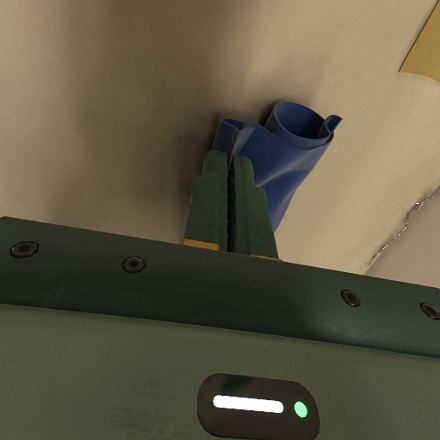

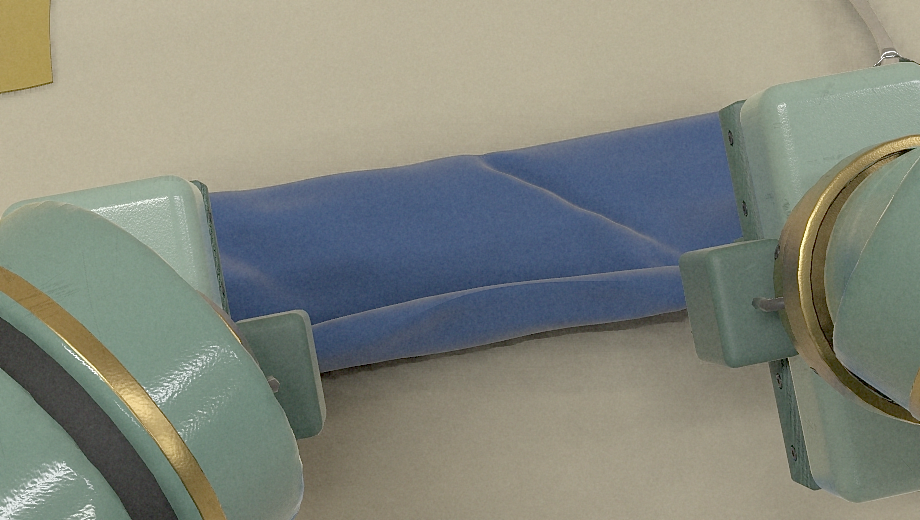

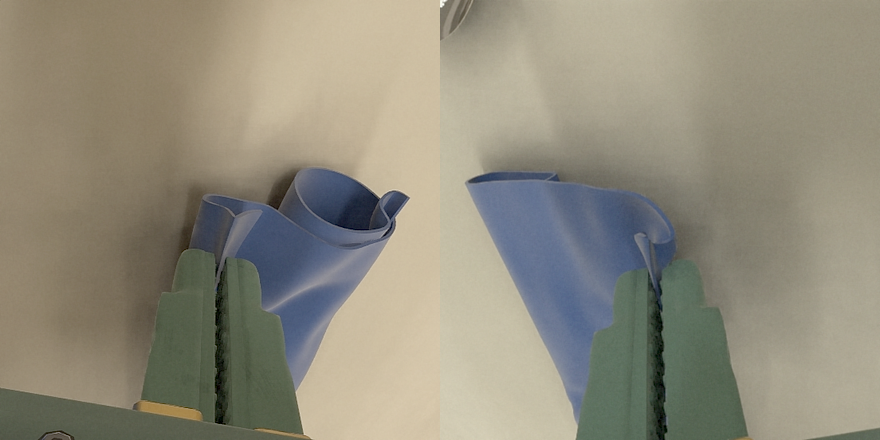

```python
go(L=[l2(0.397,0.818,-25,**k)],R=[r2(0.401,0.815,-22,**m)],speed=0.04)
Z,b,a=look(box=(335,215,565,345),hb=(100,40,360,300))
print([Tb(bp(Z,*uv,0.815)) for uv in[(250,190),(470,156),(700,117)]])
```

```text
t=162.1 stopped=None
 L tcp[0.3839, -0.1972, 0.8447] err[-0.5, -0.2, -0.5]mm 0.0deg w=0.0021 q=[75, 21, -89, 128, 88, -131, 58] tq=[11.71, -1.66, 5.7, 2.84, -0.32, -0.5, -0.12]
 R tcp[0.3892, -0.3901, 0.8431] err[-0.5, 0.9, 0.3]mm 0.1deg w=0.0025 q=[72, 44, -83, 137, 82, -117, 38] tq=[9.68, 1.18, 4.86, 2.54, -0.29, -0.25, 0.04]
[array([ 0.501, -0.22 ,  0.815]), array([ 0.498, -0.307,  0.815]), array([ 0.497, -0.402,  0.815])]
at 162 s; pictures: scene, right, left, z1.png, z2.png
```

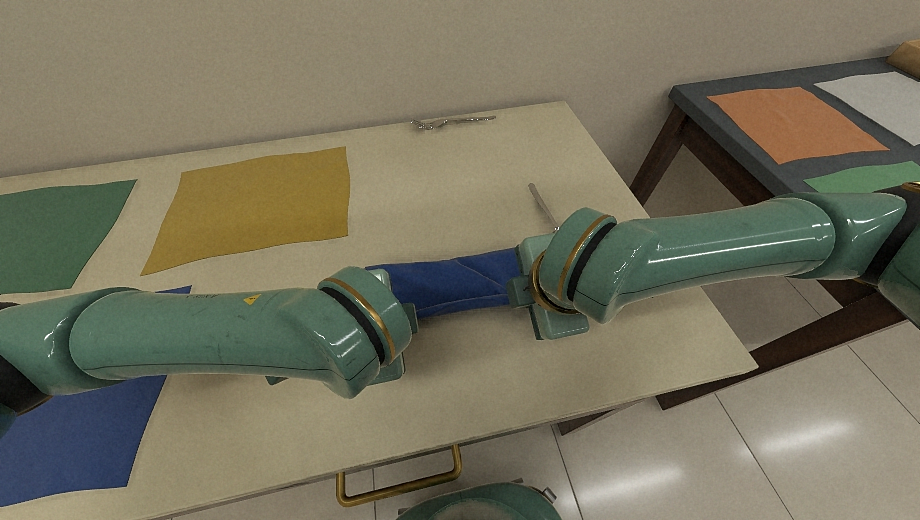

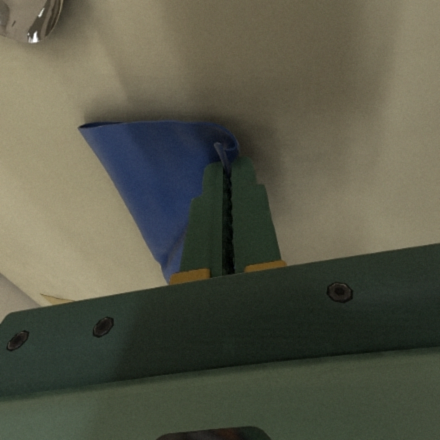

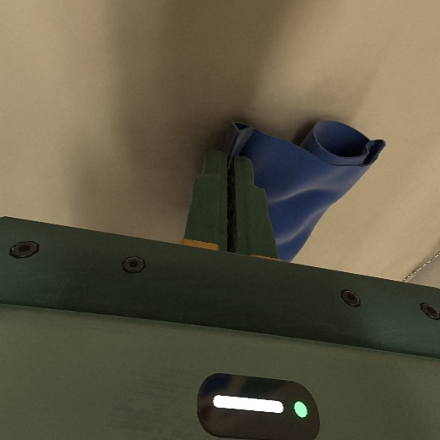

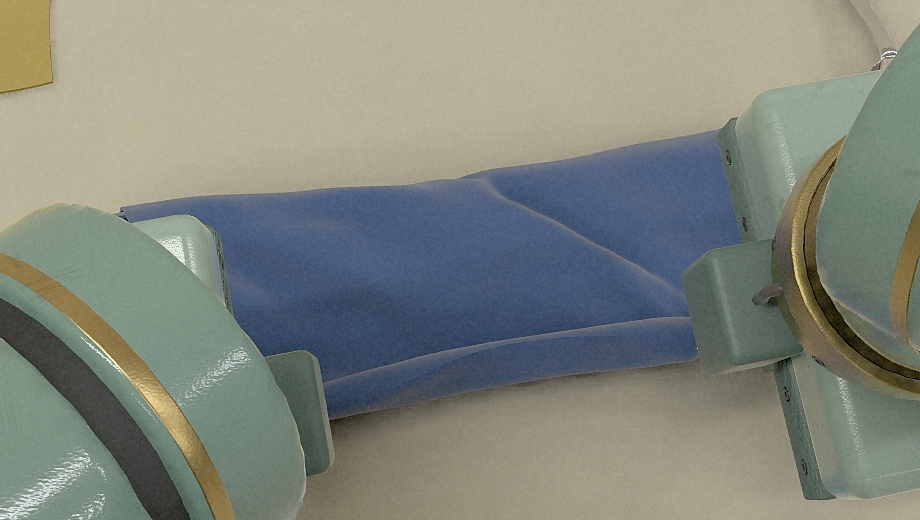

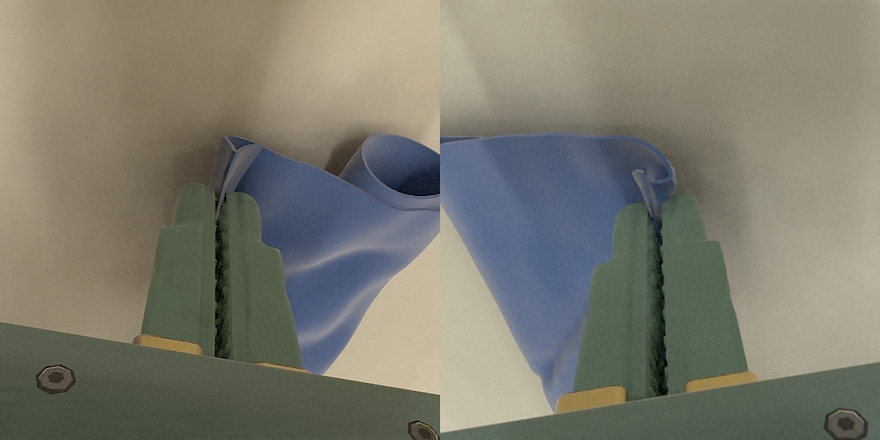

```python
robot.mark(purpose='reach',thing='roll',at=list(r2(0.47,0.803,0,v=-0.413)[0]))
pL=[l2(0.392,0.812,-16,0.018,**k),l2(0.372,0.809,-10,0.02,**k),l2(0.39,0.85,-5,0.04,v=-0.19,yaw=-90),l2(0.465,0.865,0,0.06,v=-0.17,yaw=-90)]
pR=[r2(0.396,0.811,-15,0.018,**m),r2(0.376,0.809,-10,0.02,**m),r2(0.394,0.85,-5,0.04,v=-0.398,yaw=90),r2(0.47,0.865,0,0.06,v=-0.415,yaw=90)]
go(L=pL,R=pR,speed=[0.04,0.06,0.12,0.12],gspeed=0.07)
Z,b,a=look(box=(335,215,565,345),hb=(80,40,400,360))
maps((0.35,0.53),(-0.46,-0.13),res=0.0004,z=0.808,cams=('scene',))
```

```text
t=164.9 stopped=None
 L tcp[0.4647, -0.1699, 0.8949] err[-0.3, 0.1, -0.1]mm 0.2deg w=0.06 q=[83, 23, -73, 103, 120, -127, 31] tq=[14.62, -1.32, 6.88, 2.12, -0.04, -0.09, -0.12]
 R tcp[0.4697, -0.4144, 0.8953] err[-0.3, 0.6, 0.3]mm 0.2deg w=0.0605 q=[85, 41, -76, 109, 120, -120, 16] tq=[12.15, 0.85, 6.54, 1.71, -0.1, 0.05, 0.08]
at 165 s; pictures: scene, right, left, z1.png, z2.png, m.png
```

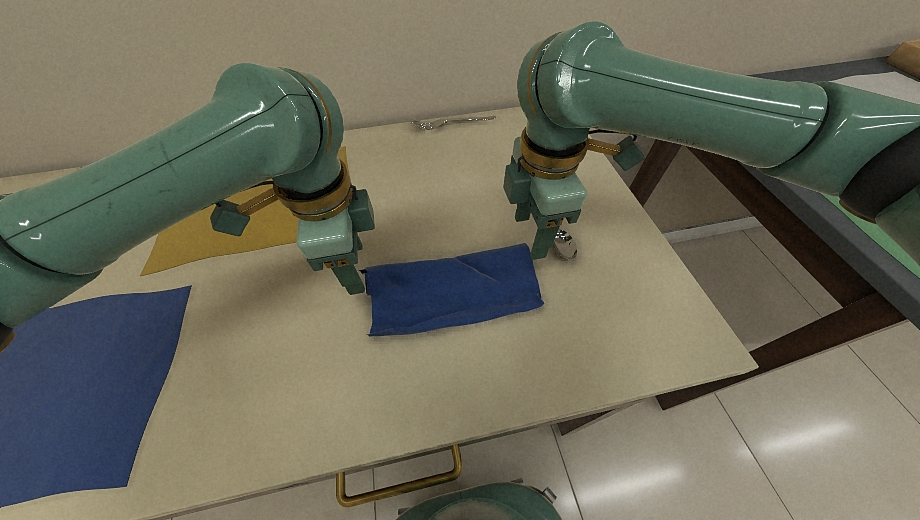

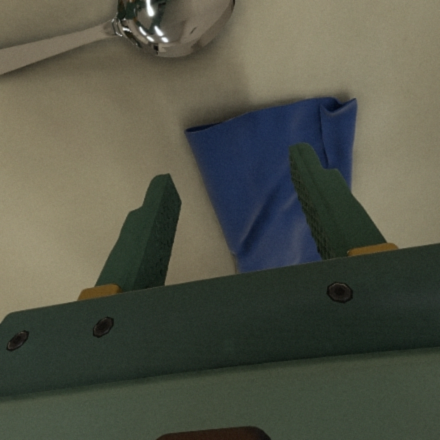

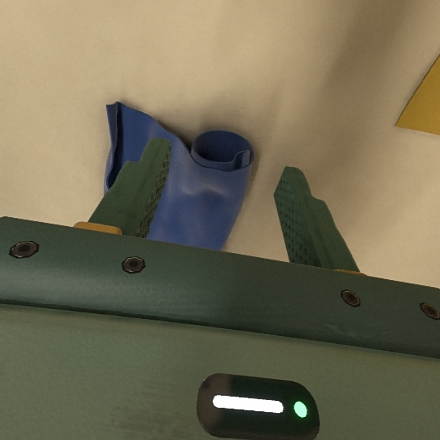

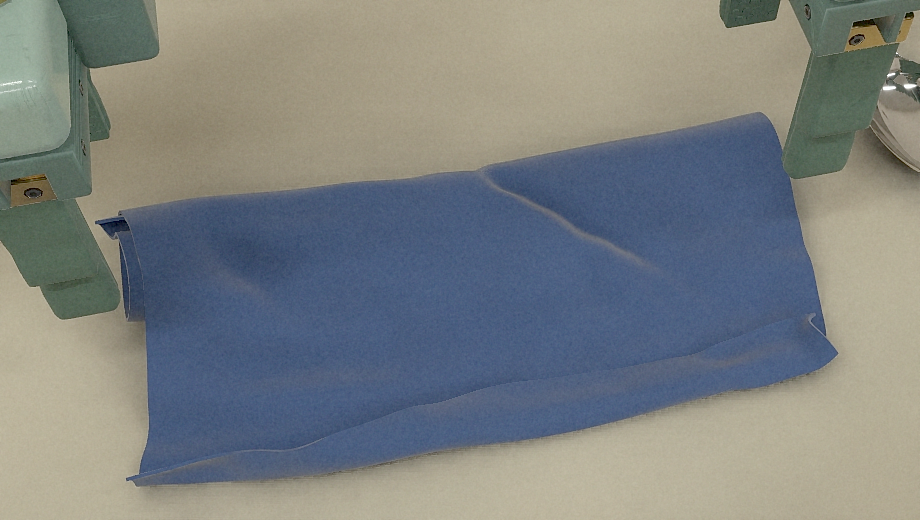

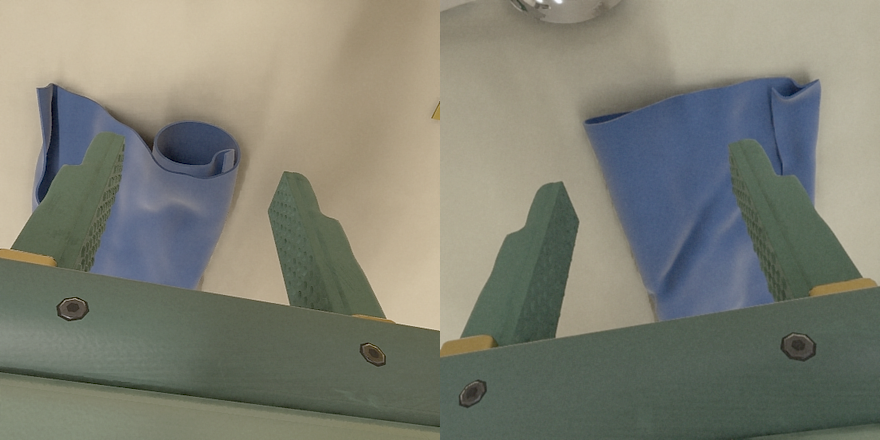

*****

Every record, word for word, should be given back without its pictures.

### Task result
```python
go(L=[l2(0.397,0.818,-25,**k)],R=[r2(0.401,0.815,-22,**m)],speed=0.04)
Z,b,a=look(box=(335,215,565,345),hb=(100,40,360,300))
print([Tb(bp(Z,*uv,0.815)) for uv in[(250,190),(470,156),(700,117)]])
```

```text
t=162.1 stopped=None
 L tcp[0.3839, -0.1972, 0.8447] err[-0.5, -0.2, -0.5]mm 0.0deg w=0.0021 q=[75, 21, -89, 128, 88, -131, 58] tq=[11.71, -1.66, 5.7, 2.84, -0.32, -0.5, -0.12]
 R tcp[0.3892, -0.3901, 0.8431] err[-0.5, 0.9, 0.3]mm 0.1deg w=0.0025 q=[72, 44, -83, 137, 82, -117, 38] tq=[9.68, 1.18, 4.86, 2.54, -0.29, -0.25, 0.04]
[array([ 0.501, -0.22 ,  0.815]), array([ 0.498, -0.307,  0.815]), array([ 0.497, -0.402,  0.815])]
at 162 s; pictures: scene, right, left, z1.png, z2.png
```






```python
robot.mark(purpose='reach',thing='roll',at=list(r2(0.47,0.803,0,v=-0.413)[0]))
pL=[l2(0.392,0.812,-16,0.018,**k),l2(0.372,0.809,-10,0.02,**k),l2(0.39,0.85,-5,0.04,v=-0.19,yaw=-90),l2(0.465,0.865,0,0.06,v=-0.17,yaw=-90)]
pR=[r2(0.396,0.811,-15,0.018,**m),r2(0.376,0.809,-10,0.02,**m),r2(0.394,0.85,-5,0.04,v=-0.398,yaw=90),r2(0.47,0.865,0,0.06,v=-0.415,yaw=90)]
go(L=pL,R=pR,speed=[0.04,0.06,0.12,0.12],gspeed=0.07)
Z,b,a=look(box=(335,215,565,345),hb=(80,40,400,360))
maps((0.35,0.53),(-0.46,-0.13),res=0.0004,z=0.808,cams=('scene',))
```

```text
t=164.9 stopped=None
 L tcp[0.4647, -0.1699, 0.8949] err[-0.3, 0.1, -0.1]mm 0.2deg w=0.06 q=[83, 23, -73, 103, 120, -127, 31] tq=[14.62, -1.32, 6.88, 2.12, -0.04, -0.09, -0.12]
 R tcp[0.4697, -0.4144, 0.8953] err[-0.3, 0.6, 0.3]mm 0.2deg w=0.0605 q=[85, 41, -76, 109, 120, -120, 16] tq=[12.15, 0.85, 6.54, 1.71, -0.1, 0.05, 0.08]
at 165 s; pictures: scene, right, left, z1.png, z2.png, m.png
```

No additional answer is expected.